Furti e spaccio, i cuochi restano in cella
CHIGNOLO PO. Restano in carcere i due cuochi sorpresi dai carabinieri mentre spacciavano droga a Mediglia, vicino a Lodi. I due, un trentenne di Chignolo Po ed un quarantacinquenne di Miradolo Terme, sono anche accusati di aver sottratto generi alimentari all'ospedale Fatebenefratelli di San Colombano al Lambro. Un classico furto sul posto di lavoro.

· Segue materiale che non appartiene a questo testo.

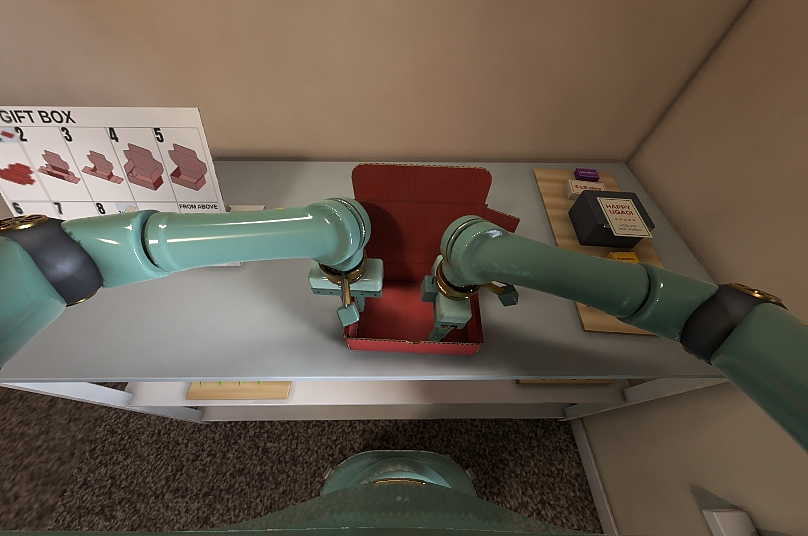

Il provvedimento di fermo emesso dai carabinieri è stato convalidato dal giudice del tribunale di Lodi, competente per territorio. La vicenda era iniziata ia sera verso le 22. Una pattuglia dei carabinieri del reparto operativo di Lodi aveva notato un'automobile parcheggiata lungo la strada provinciale 39. La vettura aveva i fari spenti e, nonostante l'oscurità molto fitta, si notavano le sagome di alcune persone che stavano discutendo. I militari si erano insospettiti e si erano avvicinati rapidamente: i passeggeri non avevano fatto in tempo a fuggire. Erano stati bloccati e costretti ad uscire dalla vettura. Si trattava dei cuochi pavesi e di un loro amico marocchino. «Cosa state facendo?», avevano chiesto i militari ai tre. I passeggeri dell'auto, visibilmente nervosi per l'inatteso controllo, avevano cercato di giustificare la loro presenza ma le loro dichiarazioni non avevano convinto i militari. Era cosi scattata la perquisizione all'interno della vettura ed i sospetti dei militari erano stati confermati. Nascosti all'interno dell'auto, c'erano venti grammi di cocaina, 80 grammi di sostanza da taglio e circa duemila euro in contanti. Gli investigatori avevano subito sospettato che il denaro fosse il ricavato dello spaccio che, sempre secondo l'accusa, avveniva in un campo poco distante. A questo punto era scattata anche la perquisizione personale ma addosso ai tre non era stato trovato nulla di compromettente. Il terzetto era stato accompagnato in caserma dove era iniziato un primo interrogatorio informale. La parte più curiosa della vicenda doveva ancora arrivare. I due cuochi avevano infatti spiegato di lavorare nelle cucine dell'ospedale psichiatrico di San Colombano a pochi chilometri da casa. E non avevano precedenti con la giustizia. Ma era anche scattata una perquisizione domiciliare a Chignolo ed a Miradolo. Nelle loro residenze non era stata trovata ombra di droga ma solo un discreto quantitativo di confezioni di tonno, pasta e prosciutto che, probabilmente, erano state rubate dai magazzini dell'ospedale. Tutta la merce è stata sequestrata e dovrà essere restituita ai responsabili del Fatebenefratelli. Le indagini, intanto, sono tutt'altro che concluse. (a. a.)